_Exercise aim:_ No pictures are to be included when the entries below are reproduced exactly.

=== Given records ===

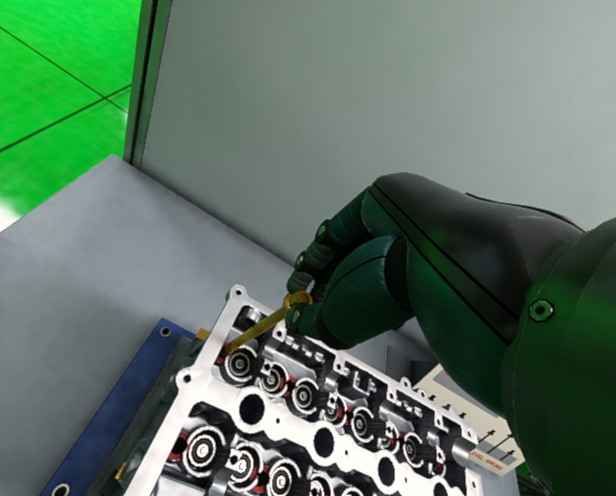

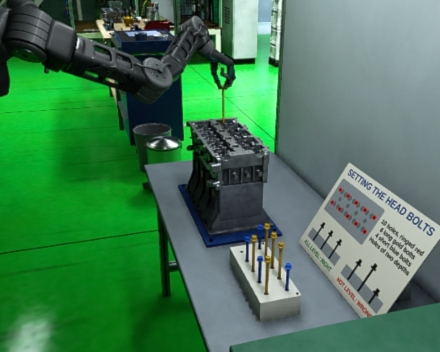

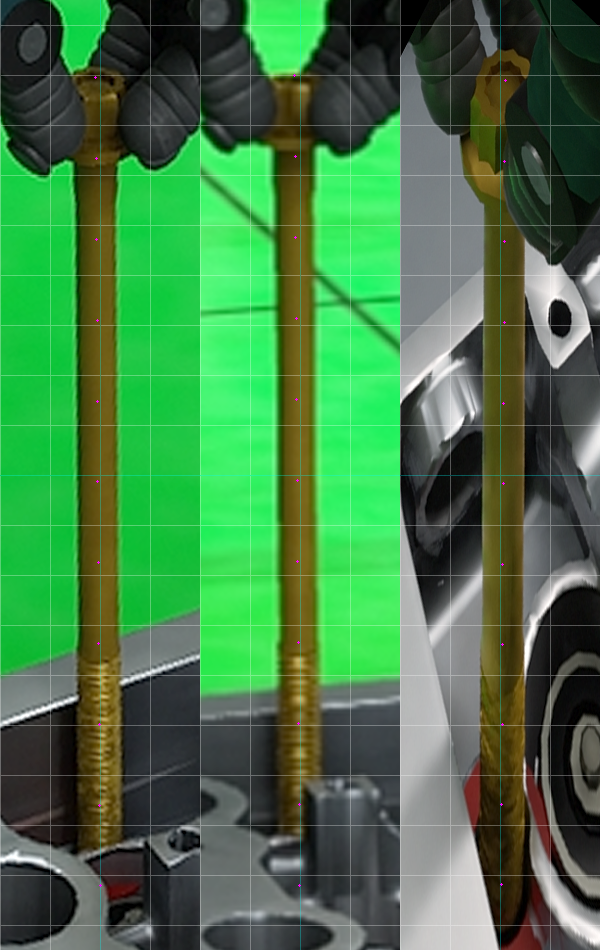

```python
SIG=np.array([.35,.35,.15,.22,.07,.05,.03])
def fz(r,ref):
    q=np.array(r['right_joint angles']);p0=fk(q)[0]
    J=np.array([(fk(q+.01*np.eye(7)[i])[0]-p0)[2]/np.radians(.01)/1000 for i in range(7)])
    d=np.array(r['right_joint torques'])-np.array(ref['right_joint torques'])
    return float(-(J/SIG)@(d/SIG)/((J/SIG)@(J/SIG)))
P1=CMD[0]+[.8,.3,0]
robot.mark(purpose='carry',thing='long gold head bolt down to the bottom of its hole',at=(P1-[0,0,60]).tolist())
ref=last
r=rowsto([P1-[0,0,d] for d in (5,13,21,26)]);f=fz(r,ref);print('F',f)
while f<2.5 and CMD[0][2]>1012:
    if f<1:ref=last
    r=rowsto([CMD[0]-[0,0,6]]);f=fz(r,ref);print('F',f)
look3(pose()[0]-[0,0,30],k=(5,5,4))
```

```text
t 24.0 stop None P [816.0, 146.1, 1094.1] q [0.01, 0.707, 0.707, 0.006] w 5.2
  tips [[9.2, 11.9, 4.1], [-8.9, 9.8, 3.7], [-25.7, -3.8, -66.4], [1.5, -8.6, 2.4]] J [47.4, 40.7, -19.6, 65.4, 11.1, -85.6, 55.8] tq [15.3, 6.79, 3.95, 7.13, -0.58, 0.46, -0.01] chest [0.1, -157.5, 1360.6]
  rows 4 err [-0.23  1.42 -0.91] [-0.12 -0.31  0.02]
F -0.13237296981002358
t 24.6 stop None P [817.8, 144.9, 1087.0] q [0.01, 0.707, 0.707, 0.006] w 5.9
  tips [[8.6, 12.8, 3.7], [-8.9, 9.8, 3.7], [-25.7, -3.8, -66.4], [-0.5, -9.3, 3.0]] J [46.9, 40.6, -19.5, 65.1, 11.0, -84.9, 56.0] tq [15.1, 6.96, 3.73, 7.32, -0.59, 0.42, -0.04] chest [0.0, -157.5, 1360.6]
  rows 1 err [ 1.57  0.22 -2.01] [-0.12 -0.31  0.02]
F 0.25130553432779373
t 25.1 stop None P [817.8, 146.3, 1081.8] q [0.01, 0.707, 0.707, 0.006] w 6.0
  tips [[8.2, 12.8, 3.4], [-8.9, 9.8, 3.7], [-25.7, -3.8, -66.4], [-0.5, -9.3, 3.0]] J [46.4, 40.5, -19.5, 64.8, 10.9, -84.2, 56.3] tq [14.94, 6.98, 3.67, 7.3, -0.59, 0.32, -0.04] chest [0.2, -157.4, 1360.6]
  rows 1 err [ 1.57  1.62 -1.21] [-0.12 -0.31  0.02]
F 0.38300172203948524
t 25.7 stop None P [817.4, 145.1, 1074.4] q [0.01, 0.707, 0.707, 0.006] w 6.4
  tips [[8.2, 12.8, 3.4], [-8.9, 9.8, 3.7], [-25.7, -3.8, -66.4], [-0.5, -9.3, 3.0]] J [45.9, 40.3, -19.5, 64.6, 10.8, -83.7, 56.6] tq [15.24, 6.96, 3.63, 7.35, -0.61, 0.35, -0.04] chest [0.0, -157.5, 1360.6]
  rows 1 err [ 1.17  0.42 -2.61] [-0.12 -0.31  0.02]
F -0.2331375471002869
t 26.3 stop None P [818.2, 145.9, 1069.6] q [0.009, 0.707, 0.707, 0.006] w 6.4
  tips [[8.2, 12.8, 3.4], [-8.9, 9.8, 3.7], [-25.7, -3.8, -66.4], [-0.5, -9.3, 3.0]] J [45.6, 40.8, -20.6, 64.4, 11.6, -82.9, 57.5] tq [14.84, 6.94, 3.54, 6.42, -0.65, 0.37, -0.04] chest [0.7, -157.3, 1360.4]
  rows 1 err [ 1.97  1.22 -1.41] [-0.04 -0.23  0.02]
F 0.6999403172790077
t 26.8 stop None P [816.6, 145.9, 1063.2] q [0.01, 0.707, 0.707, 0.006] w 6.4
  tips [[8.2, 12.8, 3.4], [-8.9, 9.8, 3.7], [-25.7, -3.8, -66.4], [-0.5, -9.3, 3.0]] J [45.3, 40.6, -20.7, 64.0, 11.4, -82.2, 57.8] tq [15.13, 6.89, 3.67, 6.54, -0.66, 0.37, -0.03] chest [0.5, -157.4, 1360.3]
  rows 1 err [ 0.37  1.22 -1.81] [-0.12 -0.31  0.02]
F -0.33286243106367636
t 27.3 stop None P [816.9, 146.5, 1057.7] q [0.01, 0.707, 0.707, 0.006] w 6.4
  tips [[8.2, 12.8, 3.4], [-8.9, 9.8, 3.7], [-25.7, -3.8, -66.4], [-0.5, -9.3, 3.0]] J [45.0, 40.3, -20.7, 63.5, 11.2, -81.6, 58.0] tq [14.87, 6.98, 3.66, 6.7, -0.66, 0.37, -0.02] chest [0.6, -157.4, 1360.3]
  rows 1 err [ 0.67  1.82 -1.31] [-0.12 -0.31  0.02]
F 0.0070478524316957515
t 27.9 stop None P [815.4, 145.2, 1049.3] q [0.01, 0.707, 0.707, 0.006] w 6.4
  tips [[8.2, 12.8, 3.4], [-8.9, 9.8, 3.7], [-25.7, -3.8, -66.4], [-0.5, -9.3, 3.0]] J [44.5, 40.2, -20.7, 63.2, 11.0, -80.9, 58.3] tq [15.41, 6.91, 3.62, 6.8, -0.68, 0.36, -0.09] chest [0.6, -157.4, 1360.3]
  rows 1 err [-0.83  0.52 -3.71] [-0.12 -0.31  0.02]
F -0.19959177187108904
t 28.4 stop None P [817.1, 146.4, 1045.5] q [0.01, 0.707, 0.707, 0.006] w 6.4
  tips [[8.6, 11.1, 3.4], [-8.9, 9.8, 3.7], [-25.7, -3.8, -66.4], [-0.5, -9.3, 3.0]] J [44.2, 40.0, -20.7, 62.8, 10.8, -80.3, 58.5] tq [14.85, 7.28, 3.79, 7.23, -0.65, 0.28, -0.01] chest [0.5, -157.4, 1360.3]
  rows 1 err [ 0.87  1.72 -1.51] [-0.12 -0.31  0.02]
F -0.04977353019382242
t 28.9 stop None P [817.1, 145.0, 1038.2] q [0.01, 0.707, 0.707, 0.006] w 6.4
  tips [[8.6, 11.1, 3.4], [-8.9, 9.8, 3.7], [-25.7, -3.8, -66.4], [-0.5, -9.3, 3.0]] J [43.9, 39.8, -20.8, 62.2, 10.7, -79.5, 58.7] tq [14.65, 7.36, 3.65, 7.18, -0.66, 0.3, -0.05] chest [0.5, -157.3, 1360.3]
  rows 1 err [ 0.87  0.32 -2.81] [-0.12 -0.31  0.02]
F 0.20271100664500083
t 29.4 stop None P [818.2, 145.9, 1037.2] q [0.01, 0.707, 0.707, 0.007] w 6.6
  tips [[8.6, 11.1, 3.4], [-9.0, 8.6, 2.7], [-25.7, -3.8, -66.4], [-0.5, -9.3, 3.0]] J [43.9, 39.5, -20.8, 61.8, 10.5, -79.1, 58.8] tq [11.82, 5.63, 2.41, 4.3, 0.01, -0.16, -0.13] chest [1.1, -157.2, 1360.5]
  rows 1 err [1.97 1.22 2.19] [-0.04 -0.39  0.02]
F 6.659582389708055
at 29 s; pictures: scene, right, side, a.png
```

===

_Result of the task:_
```python
SIG=np.array([.35,.35,.15,.22,.07,.05,.03])
def fz(r,ref):
    q=np.array(r['right_joint angles']);p0=fk(q)[0]
    J=np.array([(fk(q+.01*np.eye(7)[i])[0]-p0)[2]/np.radians(.01)/1000 for i in range(7)])
    d=np.array(r['right_joint torques'])-np.array(ref['right_joint torques'])
    return float(-(J/SIG)@(d/SIG)/((J/SIG)@(J/SIG)))
P1=CMD[0]+[.8,.3,0]
robot.mark(purpose='carry',thing='long gold head bolt down to the bottom of its hole',at=(P1-[0,0,60]).tolist())
ref=last
r=rowsto([P1-[0,0,d] for d in (5,13,21,26)]);f=fz(r,ref);print('F',f)
while f<2.5 and CMD[0][2]>1012:
    if f<1:ref=last
    r=rowsto([CMD[0]-[0,0,6]]);f=fz(r,ref);print('F',f)
look3(pose()[0]-[0,0,30],k=(5,5,4))
```

```text
t 24.0 stop None P [816.0, 146.1, 1094.1] q [0.01, 0.707, 0.707, 0.006] w 5.2
  tips [[9.2, 11.9, 4.1], [-8.9, 9.8, 3.7], [-25.7, -3.8, -66.4], [1.5, -8.6, 2.4]] J [47.4, 40.7, -19.6, 65.4, 11.1, -85.6, 55.8] tq [15.3, 6.79, 3.95, 7.13, -0.58, 0.46, -0.01] chest [0.1, -157.5, 1360.6]
  rows 4 err [-0.23  1.42 -0.91] [-0.12 -0.31  0.02]
F -0.13237296981002358
t 24.6 stop None P [817.8, 144.9, 1087.0] q [0.01, 0.707, 0.707, 0.006] w 5.9
  tips [[8.6, 12.8, 3.7], [-8.9, 9.8, 3.7], [-25.7, -3.8, -66.4], [-0.5, -9.3, 3.0]] J [46.9, 40.6, -19.5, 65.1, 11.0, -84.9, 56.0] tq [15.1, 6.96, 3.73, 7.32, -0.59, 0.42, -0.04] chest [0.0, -157.5, 1360.6]
  rows 1 err [ 1.57  0.22 -2.01] [-0.12 -0.31  0.02]
F 0.25130553432779373
t 25.1 stop None P [817.8, 146.3, 1081.8] q [0.01, 0.707, 0.707, 0.006] w 6.0
  tips [[8.2, 12.8, 3.4], [-8.9, 9.8, 3.7], [-25.7, -3.8, -66.4], [-0.5, -9.3, 3.0]] J [46.4, 40.5, -19.5, 64.8, 10.9, -84.2, 56.3] tq [14.94, 6.98, 3.67, 7.3, -0.59, 0.32, -0.04] chest [0.2, -157.4, 1360.6]
  rows 1 err [ 1.57  1.62 -1.21] [-0.12 -0.31  0.02]
F 0.38300172203948524
t 25.7 stop None P [817.4, 145.1, 1074.4] q [0.01, 0.707, 0.707, 0.006] w 6.4
  tips [[8.2, 12.8, 3.4], [-8.9, 9.8, 3.7], [-25.7, -3.8, -66.4], [-0.5, -9.3, 3.0]] J [45.9, 40.3, -19.5, 64.6, 10.8, -83.7, 56.6] tq [15.24, 6.96, 3.63, 7.35, -0.61, 0.35, -0.04] chest [0.0, -157.5, 1360.6]
  rows 1 err [ 1.17  0.42 -2.61] [-0.12 -0.31  0.02]
F -0.2331375471002869
t 26.3 stop None P [818.2, 145.9, 1069.6] q [0.009, 0.707, 0.707, 0.006] w 6.4
  tips [[8.2, 12.8, 3.4], [-8.9, 9.8, 3.7], [-25.7, -3.8, -66.4], [-0.5, -9.3, 3.0]] J [45.6, 40.8, -20.6, 64.4, 11.6, -82.9, 57.5] tq [14.84, 6.94, 3.54, 6.42, -0.65, 0.37, -0.04] chest [0.7, -157.3, 1360.4]
  rows 1 err [ 1.97  1.22 -1.41] [-0.04 -0.23  0.02]
F 0.6999403172790077
t 26.8 stop None P [816.6, 145.9, 1063.2] q [0.01, 0.707, 0.707, 0.006] w 6.4
  tips [[8.2, 12.8, 3.4], [-8.9, 9.8, 3.7], [-25.7, -3.8, -66.4], [-0.5, -9.3, 3.0]] J [45.3, 40.6, -20.7, 64.0, 11.4, -82.2, 57.8] tq [15.13, 6.89, 3.67, 6.54, -0.66, 0.37, -0.03] chest [0.5, -157.4, 1360.3]
  rows 1 err [ 0.37  1.22 -1.81] [-0.12 -0.31  0.02]
F -0.33286243106367636
t 27.3 stop None P [816.9, 146.5, 1057.7] q [0.01, 0.707, 0.707, 0.006] w 6.4
  tips [[8.2, 12.8, 3.4], [-8.9, 9.8, 3.7], [-25.7, -3.8, -66.4], [-0.5, -9.3, 3.0]] J [45.0, 40.3, -20.7, 63.5, 11.2, -81.6, 58.0] tq [14.87, 6.98, 3.66, 6.7, -0.66, 0.37, -0.02] chest [0.6, -157.4, 1360.3]
  rows 1 err [ 0.67  1.82 -1.31] [-0.12 -0.31  0.02]
F 0.0070478524316957515
t 27.9 stop None P [815.4, 145.2, 1049.3] q [0.01, 0.707, 0.707, 0.006] w 6.4
  tips [[8.2, 12.8, 3.4], [-8.9, 9.8, 3.7], [-25.7, -3.8, -66.4], [-0.5, -9.3, 3.0]] J [44.5, 40.2, -20.7, 63.2, 11.0, -80.9, 58.3] tq [15.41, 6.91, 3.62, 6.8, -0.68, 0.36, -0.09] chest [0.6, -157.4, 1360.3]
  rows 1 err [-0.83  0.52 -3.71] [-0.12 -0.31  0.02]
F -0.19959177187108904
t 28.4 stop None P [817.1, 146.4, 1045.5] q [0.01, 0.707, 0.707, 0.006] w 6.4
  tips [[8.6, 11.1, 3.4], [-8.9, 9.8, 3.7], [-25.7, -3.8, -66.4], [-0.5, -9.3, 3.0]] J [44.2, 40.0, -20.7, 62.8, 10.8, -80.3, 58.5] tq [14.85, 7.28, 3.79, 7.23, -0.65, 0.28, -0.01] chest [0.5, -157.4, 1360.3]
  rows 1 err [ 0.87  1.72 -1.51] [-0.12 -0.31  0.02]
F -0.04977353019382242
t 28.9 stop None P [817.1, 145.0, 1038.2] q [0.01, 0.707, 0.707, 0.006] w 6.4
  tips [[8.6, 11.1, 3.4], [-8.9, 9.8, 3.7], [-25.7, -3.8, -66.4], [-0.5, -9.3, 3.0]] J [43.9, 39.8, -20.8, 62.2, 10.7, -79.5, 58.7] tq [14.65, 7.36, 3.65, 7.18, -0.66, 0.3, -0.05] chest [0.5, -157.3, 1360.3]
  rows 1 err [ 0.87  0.32 -2.81] [-0.12 -0.31  0.02]
F 0.20271100664500083
t 29.4 stop None P [818.2, 145.9, 1037.2] q [0.01, 0.707, 0.707, 0.007] w 6.6
  tips [[8.6, 11.1, 3.4], [-9.0, 8.6, 2.7], [-25.7, -3.8, -66.4], [-0.5, -9.3, 3.0]] J [43.9, 39.5, -20.8, 61.8, 10.5, -79.1, 58.8] tq [11.82, 5.63, 2.41, 4.3, 0.01, -0.16, -0.13] chest [1.1, -157.2, 1360.5]
  rows 1 err [1.97 1.22 2.19] [-0.04 -0.39  0.02]
F 6.659582389708055
at 29 s; pictures: scene, right, side, a.png
```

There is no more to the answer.